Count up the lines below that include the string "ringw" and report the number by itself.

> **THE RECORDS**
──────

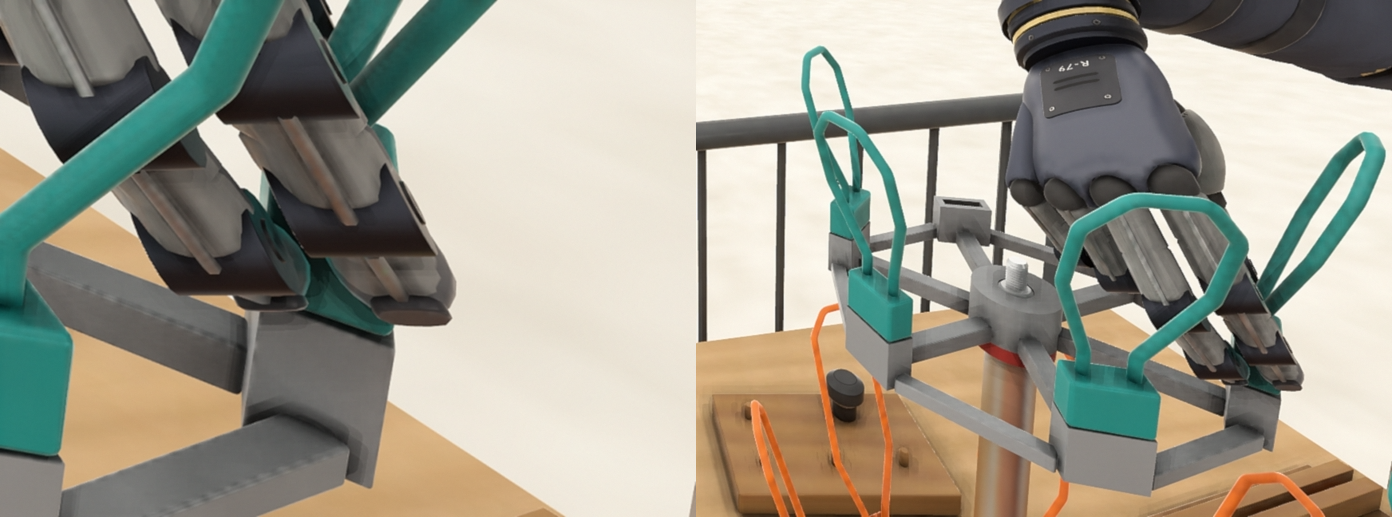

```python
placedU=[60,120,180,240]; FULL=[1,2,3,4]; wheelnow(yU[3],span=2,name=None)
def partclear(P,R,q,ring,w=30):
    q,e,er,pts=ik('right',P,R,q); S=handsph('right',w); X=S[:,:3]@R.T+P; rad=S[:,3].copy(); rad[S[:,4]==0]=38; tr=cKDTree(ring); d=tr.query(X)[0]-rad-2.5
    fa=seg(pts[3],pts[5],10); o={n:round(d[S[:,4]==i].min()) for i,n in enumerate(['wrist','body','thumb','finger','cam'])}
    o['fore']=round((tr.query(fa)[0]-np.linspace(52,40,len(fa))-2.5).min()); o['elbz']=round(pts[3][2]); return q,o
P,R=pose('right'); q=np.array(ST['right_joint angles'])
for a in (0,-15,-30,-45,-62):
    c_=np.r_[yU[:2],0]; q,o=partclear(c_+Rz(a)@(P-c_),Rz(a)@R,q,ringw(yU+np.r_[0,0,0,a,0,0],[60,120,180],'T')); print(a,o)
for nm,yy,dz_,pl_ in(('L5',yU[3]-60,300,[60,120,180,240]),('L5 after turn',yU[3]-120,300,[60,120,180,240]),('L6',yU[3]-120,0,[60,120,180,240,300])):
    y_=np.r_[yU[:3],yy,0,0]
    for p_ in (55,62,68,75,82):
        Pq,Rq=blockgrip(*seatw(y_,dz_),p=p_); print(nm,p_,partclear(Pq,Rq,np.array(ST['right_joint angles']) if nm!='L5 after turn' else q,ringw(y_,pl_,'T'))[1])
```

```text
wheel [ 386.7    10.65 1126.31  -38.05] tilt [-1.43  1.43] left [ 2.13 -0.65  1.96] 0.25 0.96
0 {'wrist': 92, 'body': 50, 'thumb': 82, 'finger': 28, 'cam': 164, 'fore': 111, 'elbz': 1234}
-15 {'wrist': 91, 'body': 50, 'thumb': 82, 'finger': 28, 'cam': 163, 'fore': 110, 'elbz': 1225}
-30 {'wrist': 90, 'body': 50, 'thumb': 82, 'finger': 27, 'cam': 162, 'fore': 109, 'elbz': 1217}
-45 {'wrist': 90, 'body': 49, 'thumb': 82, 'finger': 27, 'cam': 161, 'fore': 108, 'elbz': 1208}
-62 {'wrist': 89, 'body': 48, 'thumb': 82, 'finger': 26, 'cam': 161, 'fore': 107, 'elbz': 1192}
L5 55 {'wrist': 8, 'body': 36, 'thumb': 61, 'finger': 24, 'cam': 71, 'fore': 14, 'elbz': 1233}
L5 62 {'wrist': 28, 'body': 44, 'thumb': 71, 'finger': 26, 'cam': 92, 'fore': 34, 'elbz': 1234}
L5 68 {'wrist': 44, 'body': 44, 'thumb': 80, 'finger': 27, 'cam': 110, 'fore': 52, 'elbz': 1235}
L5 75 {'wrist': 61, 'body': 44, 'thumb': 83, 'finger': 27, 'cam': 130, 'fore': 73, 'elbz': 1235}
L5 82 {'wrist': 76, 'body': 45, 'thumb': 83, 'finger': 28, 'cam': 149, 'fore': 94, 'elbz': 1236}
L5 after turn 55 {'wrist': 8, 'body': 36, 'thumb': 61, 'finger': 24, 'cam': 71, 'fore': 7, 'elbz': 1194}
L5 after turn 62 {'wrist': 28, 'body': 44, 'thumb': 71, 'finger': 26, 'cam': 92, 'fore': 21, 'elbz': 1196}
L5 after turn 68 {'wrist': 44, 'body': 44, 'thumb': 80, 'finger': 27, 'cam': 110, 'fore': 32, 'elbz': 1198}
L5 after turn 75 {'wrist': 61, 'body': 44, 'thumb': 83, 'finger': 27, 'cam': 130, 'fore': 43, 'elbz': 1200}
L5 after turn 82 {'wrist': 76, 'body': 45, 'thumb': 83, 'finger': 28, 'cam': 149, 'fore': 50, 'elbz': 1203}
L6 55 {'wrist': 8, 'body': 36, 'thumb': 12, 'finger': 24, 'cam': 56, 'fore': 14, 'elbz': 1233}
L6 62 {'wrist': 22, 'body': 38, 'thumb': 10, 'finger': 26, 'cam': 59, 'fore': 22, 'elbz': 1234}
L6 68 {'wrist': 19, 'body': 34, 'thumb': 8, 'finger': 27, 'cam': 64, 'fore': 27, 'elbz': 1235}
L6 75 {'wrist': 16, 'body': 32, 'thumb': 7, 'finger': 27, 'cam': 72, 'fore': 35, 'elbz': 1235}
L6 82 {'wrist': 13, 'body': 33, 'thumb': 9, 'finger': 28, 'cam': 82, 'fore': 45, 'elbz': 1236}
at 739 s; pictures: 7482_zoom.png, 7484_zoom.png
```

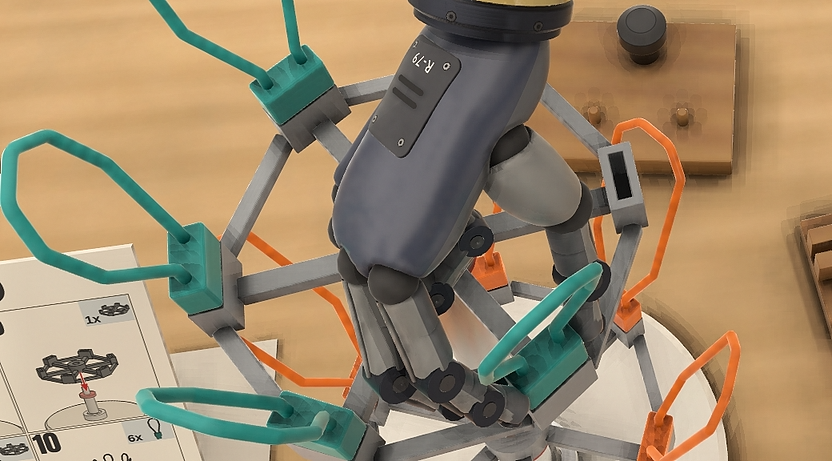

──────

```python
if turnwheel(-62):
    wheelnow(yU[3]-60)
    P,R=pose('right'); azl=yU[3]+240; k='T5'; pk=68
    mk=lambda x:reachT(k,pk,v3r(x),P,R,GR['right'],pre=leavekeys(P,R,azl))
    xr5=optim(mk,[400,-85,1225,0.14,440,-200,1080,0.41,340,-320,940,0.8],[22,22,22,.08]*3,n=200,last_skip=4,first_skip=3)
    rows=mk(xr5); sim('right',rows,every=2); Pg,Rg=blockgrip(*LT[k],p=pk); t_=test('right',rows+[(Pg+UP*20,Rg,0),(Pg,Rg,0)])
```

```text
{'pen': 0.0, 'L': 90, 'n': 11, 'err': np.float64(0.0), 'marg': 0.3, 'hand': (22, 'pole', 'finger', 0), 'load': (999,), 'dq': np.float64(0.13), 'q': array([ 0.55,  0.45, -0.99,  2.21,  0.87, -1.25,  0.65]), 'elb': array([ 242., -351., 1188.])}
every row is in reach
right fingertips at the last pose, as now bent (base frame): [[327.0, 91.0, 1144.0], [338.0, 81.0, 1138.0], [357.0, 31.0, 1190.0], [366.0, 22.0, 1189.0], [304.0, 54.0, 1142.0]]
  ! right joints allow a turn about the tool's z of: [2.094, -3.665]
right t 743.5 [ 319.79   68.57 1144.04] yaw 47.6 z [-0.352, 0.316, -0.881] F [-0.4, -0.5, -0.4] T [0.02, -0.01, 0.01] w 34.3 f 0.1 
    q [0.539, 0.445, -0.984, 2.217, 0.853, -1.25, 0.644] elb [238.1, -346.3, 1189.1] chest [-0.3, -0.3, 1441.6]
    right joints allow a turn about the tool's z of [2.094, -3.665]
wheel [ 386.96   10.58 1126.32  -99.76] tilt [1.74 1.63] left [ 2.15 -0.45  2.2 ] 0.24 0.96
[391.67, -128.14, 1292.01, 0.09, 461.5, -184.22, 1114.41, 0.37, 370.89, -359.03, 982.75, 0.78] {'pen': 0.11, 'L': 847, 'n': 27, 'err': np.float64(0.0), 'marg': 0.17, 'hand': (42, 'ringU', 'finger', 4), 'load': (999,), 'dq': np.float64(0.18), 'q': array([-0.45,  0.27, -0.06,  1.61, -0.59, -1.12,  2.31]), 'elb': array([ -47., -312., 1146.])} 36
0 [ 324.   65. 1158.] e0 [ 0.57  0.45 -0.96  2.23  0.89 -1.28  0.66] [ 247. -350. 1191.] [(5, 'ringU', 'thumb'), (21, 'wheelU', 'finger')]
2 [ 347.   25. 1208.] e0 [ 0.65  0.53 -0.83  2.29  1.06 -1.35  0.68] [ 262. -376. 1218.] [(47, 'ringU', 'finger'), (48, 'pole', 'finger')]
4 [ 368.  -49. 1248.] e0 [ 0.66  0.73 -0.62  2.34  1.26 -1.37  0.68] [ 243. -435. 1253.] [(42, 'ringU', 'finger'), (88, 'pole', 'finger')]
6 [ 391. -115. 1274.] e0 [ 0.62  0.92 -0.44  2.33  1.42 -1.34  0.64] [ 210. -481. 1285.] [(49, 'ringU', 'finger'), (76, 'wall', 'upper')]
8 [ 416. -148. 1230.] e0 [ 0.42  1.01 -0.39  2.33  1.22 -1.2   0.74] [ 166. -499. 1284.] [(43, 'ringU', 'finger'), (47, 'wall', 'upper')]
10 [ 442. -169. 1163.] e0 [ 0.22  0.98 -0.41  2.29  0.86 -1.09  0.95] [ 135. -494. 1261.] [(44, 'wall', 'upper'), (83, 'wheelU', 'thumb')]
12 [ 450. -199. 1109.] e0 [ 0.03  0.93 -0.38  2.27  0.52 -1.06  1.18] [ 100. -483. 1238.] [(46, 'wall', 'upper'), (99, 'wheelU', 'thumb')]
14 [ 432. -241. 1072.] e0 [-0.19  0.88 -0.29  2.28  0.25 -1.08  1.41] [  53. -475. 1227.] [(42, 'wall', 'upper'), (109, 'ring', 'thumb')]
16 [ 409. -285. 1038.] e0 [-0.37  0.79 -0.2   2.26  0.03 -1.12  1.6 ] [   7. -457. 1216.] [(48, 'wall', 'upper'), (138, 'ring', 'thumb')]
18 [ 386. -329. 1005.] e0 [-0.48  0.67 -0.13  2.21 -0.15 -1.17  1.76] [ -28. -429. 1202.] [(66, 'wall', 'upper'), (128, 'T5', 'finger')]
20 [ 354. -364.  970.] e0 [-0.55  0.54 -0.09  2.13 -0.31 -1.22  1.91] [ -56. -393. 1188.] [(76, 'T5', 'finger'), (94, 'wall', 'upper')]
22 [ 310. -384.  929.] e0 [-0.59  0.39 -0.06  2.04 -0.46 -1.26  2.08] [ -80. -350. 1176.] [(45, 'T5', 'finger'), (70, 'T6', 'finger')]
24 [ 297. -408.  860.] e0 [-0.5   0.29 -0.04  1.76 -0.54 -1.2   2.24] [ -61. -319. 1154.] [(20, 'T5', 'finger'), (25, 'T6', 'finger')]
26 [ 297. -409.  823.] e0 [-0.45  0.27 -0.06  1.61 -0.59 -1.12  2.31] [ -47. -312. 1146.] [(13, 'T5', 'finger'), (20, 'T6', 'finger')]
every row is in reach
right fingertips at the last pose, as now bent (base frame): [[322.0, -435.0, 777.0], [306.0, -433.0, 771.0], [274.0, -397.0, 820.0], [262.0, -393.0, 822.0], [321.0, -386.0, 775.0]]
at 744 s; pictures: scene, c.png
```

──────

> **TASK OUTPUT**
2